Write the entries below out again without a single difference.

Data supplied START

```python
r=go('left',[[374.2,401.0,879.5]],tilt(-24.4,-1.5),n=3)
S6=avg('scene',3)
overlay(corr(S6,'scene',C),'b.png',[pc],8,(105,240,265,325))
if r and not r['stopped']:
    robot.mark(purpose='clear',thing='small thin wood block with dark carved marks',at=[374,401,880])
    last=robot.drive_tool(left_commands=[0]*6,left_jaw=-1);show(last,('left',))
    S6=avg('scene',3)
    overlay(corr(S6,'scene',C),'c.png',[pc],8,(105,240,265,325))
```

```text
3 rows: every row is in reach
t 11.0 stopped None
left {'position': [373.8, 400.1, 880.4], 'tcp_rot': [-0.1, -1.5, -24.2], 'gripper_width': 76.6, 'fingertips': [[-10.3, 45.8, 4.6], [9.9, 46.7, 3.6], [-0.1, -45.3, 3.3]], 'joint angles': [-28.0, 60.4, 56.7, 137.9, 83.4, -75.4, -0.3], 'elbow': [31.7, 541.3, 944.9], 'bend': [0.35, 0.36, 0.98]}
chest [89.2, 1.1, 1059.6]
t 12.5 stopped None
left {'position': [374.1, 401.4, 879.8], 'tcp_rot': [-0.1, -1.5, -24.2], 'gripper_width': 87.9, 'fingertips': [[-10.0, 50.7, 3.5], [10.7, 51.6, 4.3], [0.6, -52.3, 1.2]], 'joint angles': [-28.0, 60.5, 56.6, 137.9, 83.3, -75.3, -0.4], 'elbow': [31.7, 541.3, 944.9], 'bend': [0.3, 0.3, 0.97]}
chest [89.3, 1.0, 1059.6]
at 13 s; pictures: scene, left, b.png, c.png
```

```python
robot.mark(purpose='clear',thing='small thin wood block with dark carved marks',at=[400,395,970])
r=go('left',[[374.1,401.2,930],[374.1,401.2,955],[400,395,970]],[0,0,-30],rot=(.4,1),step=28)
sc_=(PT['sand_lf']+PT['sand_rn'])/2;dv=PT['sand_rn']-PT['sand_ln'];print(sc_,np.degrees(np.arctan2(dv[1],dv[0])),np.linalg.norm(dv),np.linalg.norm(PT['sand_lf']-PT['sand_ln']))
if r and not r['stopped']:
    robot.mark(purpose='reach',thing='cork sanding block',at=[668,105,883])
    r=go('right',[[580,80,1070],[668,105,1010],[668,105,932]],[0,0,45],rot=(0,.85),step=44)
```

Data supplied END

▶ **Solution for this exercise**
```python
r=go('left',[[374.2,401.0,879.5]],tilt(-24.4,-1.5),n=3)
S6=avg('scene',3)
overlay(corr(S6,'scene',C),'b.png',[pc],8,(105,240,265,325))
if r and not r['stopped']:
    robot.mark(purpose='clear',thing='small thin wood block with dark carved marks',at=[374,401,880])
    last=robot.drive_tool(left_commands=[0]*6,left_jaw=-1);show(last,('left',))
    S6=avg('scene',3)
    overlay(corr(S6,'scene',C),'c.png',[pc],8,(105,240,265,325))
```

```text
3 rows: every row is in reach
t 11.0 stopped None
left {'position': [373.8, 400.1, 880.4], 'tcp_rot': [-0.1, -1.5, -24.2], 'gripper_width': 76.6, 'fingertips': [[-10.3, 45.8, 4.6], [9.9, 46.7, 3.6], [-0.1, -45.3, 3.3]], 'joint angles': [-28.0, 60.4, 56.7, 137.9, 83.4, -75.4, -0.3], 'elbow': [31.7, 541.3, 944.9], 'bend': [0.35, 0.36, 0.98]}
chest [89.2, 1.1, 1059.6]
t 12.5 stopped None
left {'position': [374.1, 401.4, 879.8], 'tcp_rot': [-0.1, -1.5, -24.2], 'gripper_width': 87.9, 'fingertips': [[-10.0, 50.7, 3.5], [10.7, 51.6, 4.3], [0.6, -52.3, 1.2]], 'joint angles': [-28.0, 60.5, 56.6, 137.9, 83.3, -75.3, -0.4], 'elbow': [31.7, 541.3, 944.9], 'bend': [0.3, 0.3, 0.97]}
chest [89.3, 1.0, 1059.6]
at 13 s; pictures: scene, left, b.png, c.png
```

```python
robot.mark(purpose='clear',thing='small thin wood block with dark carved marks',at=[400,395,970])
r=go('left',[[374.1,401.2,930],[374.1,401.2,955],[400,395,970]],[0,0,-30],rot=(.4,1),step=28)
sc_=(PT['sand_lf']+PT['sand_rn'])/2;dv=PT['sand_rn']-PT['sand_ln'];print(sc_,np.degrees(np.arctan2(dv[1],dv[0])),np.linalg.norm(dv),np.linalg.norm(PT['sand_lf']-PT['sand_ln']))
if r and not r['stopped']:
    robot.mark(purpose='reach',thing='cork sanding block',at=[668,105,883])
    r=go('right',[[580,80,1070],[668,105,1010],[668,105,932]],[0,0,45],rot=(0,.85),step=44)
```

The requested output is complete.